The family had been splitting its time between a niece’s house and a friend’s house, sleeping on the floor. More recently Dalton and her son began renting an apartment in Keansburg.

As the Israeli and American volunteers teamed up to work on ceilings, walls, and floors, the bonding was evident.

“This is my way of giving back,” said Lionel Geltman of Randolph, who previously accompanied Soffin to New Orleans twice after Hurricane Katrina. “What makes this time particularly exciting is that we are doing it with Israelis. A lot of us are practicing our Hebrew.”

Joining Geltman was his 27-year-old daughter, Suzanne, a school teacher in Randolph.

Tal Morag, who led the Israeli delegation, said that in addition to helping Americans, the project created “a living bridge and a connection” centered on such Jewish values as tikun olam, repairing the world. “I have never done anything like this before,” she said.

“These are an amazing group of people,” said Morag, who is from outside Ofakim. “They took time off of work. They paid for their flight to get here.”

Ambachew Reda of Ofakim came to Israel from Ethiopia at age 11 during Operation Solomon.

“Some of our strength comes from our ability to help others who need our help,” he said as Morag translated. “Every day I come here in the morning and I’m excited, and moved, and inspired.”

Shabi Moshe from the Merchavim area said he wanted to help “someone get their life back on track.”

“This is new hope, a new beginning, and it will become a nice house,” he said. “A lot of passion went into this house. I am just disappointed that I will not be here” when the work is completed.

During their tenure the volunteers completed the spackling, installed the sheet rock and doors, and almost finished the windows.
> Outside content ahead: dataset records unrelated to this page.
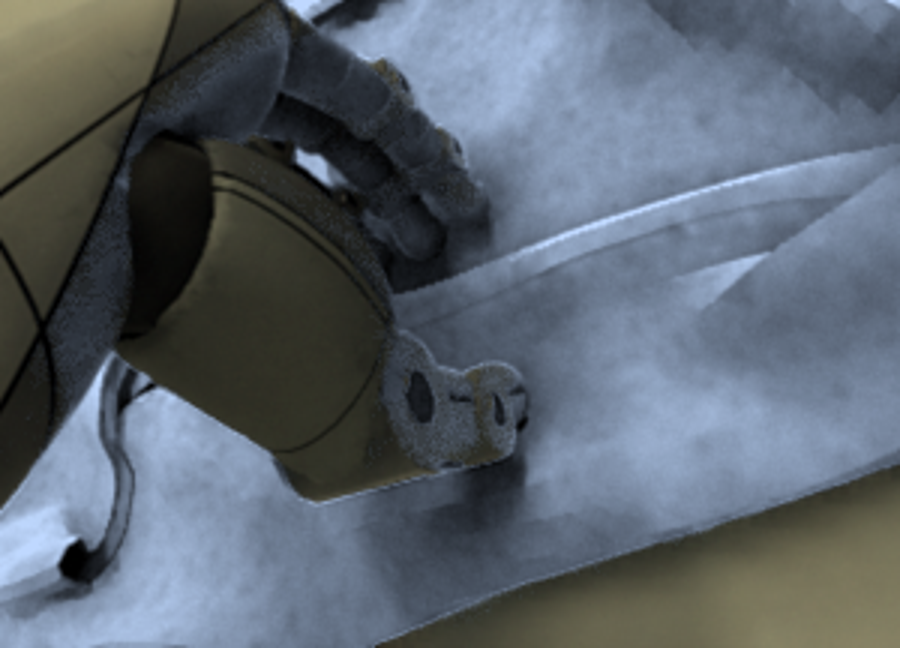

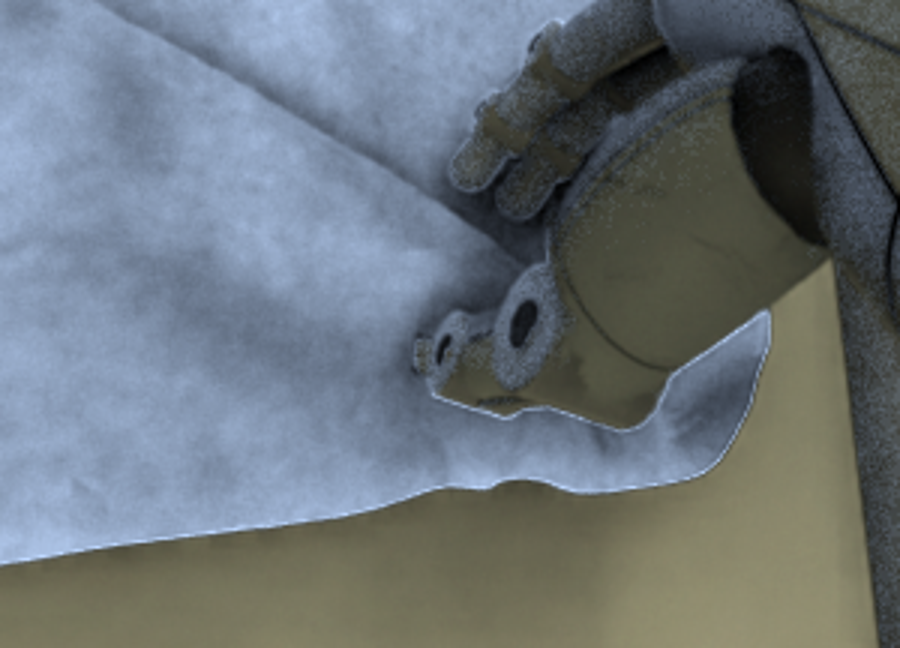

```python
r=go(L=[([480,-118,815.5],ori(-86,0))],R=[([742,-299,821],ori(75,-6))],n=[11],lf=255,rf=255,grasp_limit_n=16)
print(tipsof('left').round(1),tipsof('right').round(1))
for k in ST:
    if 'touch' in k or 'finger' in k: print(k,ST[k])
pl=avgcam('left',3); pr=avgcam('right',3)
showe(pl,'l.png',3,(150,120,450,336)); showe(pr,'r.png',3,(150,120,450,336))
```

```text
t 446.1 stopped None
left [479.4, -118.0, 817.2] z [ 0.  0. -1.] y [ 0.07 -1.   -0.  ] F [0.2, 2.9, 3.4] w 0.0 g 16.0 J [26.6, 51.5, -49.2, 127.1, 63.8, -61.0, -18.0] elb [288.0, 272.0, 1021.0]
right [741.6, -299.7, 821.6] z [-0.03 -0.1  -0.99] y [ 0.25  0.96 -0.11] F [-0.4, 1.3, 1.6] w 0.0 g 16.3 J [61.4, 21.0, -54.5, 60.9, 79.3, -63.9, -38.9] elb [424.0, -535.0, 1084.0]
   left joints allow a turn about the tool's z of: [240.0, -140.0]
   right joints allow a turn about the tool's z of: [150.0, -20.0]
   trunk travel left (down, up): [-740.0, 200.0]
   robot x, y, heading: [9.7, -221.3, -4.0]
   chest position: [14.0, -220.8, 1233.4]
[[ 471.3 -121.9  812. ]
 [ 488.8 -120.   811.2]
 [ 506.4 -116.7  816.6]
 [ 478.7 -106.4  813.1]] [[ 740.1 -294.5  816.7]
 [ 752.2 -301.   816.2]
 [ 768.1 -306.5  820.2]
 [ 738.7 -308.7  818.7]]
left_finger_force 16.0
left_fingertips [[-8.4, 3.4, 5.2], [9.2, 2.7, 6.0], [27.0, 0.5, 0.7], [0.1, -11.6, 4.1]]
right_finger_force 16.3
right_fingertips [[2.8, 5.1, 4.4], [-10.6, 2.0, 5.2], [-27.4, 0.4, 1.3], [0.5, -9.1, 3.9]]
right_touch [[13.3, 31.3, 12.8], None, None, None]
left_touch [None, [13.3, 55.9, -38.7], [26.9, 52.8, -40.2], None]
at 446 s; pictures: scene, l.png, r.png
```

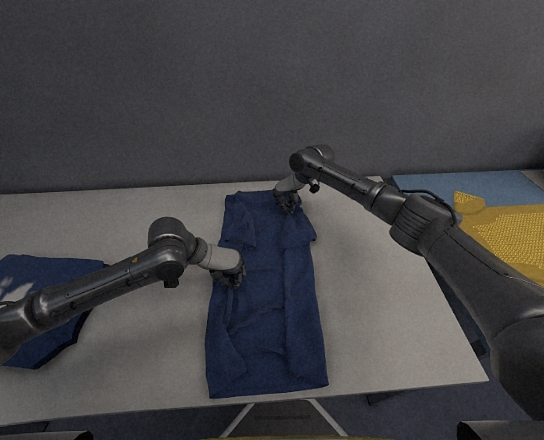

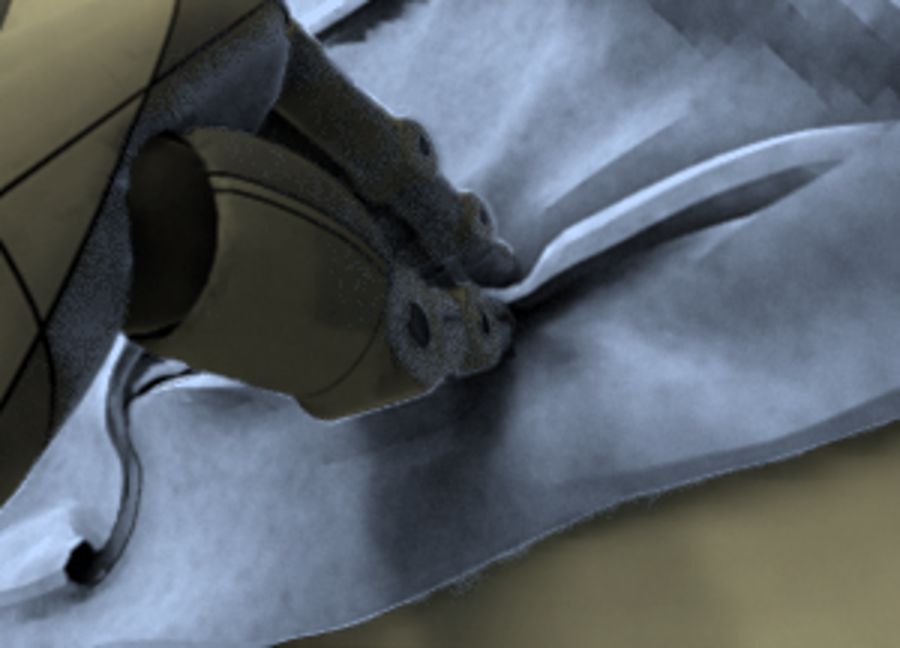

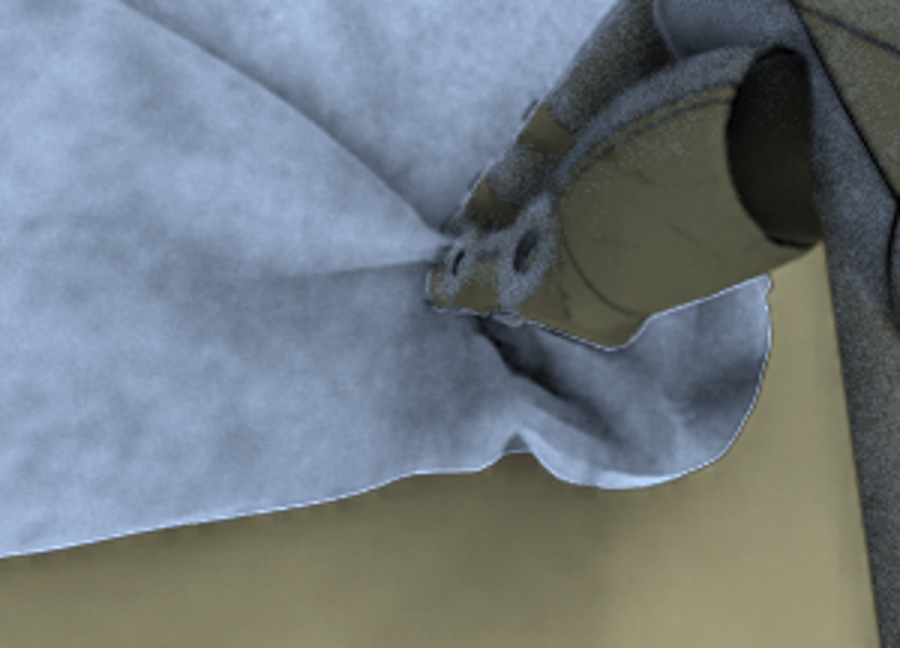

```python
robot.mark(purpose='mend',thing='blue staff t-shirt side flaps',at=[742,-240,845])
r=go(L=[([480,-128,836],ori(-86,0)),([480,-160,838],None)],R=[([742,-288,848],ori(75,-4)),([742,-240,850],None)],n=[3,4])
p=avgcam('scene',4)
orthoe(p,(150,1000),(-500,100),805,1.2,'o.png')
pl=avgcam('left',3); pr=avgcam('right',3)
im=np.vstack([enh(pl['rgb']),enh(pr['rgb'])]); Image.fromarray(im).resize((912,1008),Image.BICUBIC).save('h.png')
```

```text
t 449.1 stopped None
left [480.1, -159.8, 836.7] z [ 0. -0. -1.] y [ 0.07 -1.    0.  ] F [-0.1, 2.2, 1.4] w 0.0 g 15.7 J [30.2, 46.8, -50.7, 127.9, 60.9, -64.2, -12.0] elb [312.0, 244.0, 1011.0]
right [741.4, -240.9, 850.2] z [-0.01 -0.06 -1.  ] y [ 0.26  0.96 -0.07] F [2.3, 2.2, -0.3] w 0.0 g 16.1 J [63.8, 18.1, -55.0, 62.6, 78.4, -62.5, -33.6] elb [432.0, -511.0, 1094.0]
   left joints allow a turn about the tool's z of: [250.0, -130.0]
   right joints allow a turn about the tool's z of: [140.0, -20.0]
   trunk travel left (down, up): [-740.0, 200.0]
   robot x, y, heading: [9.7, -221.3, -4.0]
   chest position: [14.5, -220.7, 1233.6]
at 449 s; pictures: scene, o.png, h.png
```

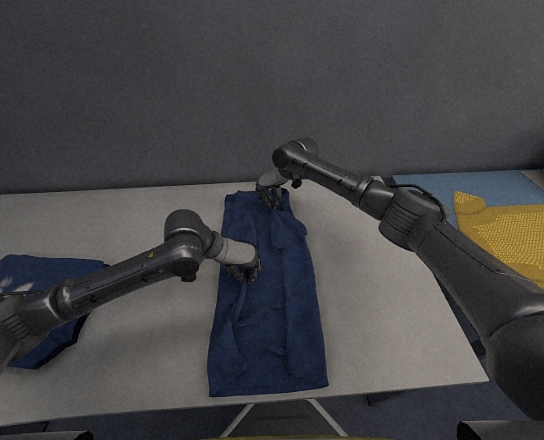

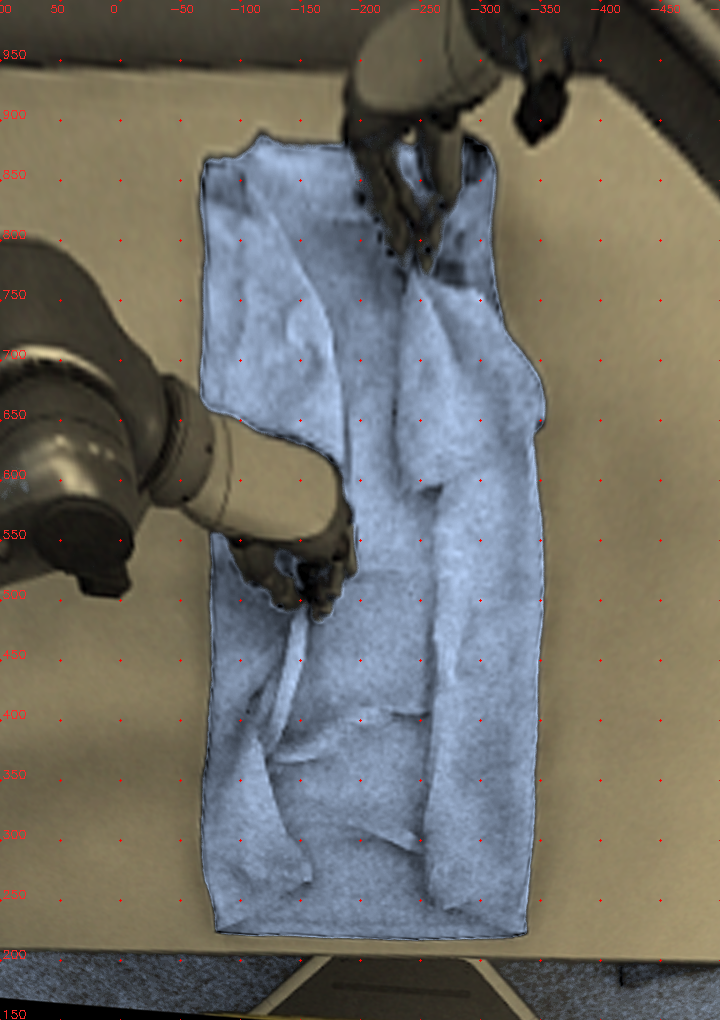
Federation supporters Eric Harvitt and Mickey Gottlieb, owners of the Landmark Company, are “rallying” their contacts in the real estate industry to finish the work on the house.

In a “blessing of the house” ceremony on Aug. 16 the volunteers got to meet Dalton as she walked through her home. Each volunteer also stood to recite their individual blessings, all of which will be compiled in a book to be presented to the family. A bracha was also made over a hallah supplied by Shaari Emeth.

Speaking during the ceremony were Greater MetroWest executive vice president/CEO Max Kleinman, Gateway church disaster response team director Cliff Gray, and Shaari Emeth Rabbi Melinda Panken.